Rodriguez: Services boosted Mexico economic growth in 40
Rodriguez: Services boosted Mexico economic growth in 40
Services Sector Drives Mexico’s Economic Growth Amid Trade Uncertainty
Mexico’s services sector emerged as the primary driver of economic growth in the first half of 2025, contributing significantly to a 1.8% annual GDP expansion, according to recent data. This outperformed expectations of a potential recession, though the outlook for the remainder of the year remains cautious, with a projected 0.7% real GDP growth for 2025.

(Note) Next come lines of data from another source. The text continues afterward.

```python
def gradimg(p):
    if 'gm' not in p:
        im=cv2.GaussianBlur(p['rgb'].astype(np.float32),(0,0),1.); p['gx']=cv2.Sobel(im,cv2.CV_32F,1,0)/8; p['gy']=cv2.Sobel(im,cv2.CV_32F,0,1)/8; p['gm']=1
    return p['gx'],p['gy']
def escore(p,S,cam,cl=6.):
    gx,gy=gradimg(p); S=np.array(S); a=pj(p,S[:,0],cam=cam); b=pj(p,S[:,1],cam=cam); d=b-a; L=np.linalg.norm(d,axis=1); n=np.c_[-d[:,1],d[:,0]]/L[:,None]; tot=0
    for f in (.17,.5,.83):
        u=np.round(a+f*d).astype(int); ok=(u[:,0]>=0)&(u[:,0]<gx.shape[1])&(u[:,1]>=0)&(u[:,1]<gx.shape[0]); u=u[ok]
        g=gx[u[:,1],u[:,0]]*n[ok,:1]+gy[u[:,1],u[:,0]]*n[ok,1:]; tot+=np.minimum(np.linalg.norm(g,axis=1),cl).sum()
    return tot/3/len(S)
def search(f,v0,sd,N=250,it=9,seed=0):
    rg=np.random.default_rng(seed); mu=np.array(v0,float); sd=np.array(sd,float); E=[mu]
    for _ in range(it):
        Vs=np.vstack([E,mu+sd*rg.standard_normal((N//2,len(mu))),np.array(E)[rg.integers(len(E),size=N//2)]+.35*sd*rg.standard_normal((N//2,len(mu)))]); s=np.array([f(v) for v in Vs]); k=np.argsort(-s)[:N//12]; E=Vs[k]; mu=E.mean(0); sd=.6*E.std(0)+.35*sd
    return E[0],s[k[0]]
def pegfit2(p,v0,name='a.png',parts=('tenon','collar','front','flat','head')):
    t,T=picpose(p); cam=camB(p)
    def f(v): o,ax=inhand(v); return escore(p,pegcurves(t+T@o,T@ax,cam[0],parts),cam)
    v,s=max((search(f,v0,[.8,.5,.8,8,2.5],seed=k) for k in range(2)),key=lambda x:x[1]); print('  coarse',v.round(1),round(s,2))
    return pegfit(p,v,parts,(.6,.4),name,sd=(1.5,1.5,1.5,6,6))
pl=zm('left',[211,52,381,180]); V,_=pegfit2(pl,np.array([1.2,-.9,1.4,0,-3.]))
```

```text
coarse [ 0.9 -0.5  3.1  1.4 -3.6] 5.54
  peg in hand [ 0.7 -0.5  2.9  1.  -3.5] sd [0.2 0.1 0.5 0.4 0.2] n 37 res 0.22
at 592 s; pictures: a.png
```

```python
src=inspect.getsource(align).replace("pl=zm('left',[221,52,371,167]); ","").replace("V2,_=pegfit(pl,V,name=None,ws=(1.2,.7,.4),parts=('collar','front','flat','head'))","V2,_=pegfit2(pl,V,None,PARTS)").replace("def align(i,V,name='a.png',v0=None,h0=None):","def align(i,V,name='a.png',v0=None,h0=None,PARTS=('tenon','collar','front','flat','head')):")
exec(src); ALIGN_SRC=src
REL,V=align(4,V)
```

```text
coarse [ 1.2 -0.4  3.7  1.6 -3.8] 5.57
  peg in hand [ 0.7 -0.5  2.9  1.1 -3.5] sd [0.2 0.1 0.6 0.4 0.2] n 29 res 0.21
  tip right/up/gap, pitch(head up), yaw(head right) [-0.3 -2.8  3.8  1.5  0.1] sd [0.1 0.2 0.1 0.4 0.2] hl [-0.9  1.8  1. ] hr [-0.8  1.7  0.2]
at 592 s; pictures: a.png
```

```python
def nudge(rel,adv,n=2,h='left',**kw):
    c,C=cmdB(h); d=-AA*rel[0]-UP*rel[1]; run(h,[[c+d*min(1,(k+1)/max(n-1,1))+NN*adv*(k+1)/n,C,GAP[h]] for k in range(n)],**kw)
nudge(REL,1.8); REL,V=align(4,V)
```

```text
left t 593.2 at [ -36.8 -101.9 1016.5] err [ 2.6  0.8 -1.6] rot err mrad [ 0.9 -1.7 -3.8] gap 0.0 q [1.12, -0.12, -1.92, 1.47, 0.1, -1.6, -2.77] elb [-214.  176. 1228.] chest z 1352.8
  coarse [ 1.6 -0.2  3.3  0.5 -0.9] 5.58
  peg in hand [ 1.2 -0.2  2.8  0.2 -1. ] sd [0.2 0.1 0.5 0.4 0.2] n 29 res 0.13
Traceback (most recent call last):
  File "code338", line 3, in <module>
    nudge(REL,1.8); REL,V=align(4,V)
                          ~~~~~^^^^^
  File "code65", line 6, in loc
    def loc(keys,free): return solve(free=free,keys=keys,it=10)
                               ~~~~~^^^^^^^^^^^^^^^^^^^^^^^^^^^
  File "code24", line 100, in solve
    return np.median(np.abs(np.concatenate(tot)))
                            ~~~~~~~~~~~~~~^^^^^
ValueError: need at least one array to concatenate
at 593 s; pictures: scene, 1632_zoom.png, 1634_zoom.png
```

The services sector’s resilience was fueled by robust performance in retail, professional and technical services, real estate, and business management. These subsectors offset weaknesses in manufacturing and energy, which faced headwinds from trade policy uncertainty and declining oil production. Mexico’s external sector, particularly exports, also played a critical role, with net exports contributing 3.6 percentage points to GDP growth. This surge was partly attributed to firms front-loading shipments to avoid anticipated U.S. tariffs, as the U.S. extended a 90-day reprieve on duties for USMCA-compliant goods.
Despite the services-led rebound, structural challenges persist. High interest rates (7.50% policy rate), inflation (core CPI at 4.2%), and weak wage growth have dampened consumption and investment. Public investment has also declined, with the completion of major projects like the Tren Maya railroad reducing fiscal stimulus. Meanwhile, Mexico’s energy sector continues to drag on growth, with Pemex’s financial struggles and declining crude output exacerbating economic pressures.
Trade dynamics remain pivotal. Mexico’s $635.7 billion in first-half trade (up 3.0% year-over-year) reflects deep integration with the U.S., though intra-industry trade ties and potential tariff hikes under USMCA renegotiations introduce uncertainty. Analysts note that Mexico’s geographic proximity and labor advantages position it as a key player in North American supply chains, but fiscal discipline and structural reforms—such as improving electricity access and reducing corruption—will be critical to sustaining growth.
For investors, Mexico’s services-driven recovery highlights opportunities in resilient sectors, though risks from trade policy shifts and domestic structural bottlenecks warrant close monitoring. The central bank’s recent rate cuts and efforts to stabilize public finances suggest a focus on long-term stability, even as near-term growth remains fragile.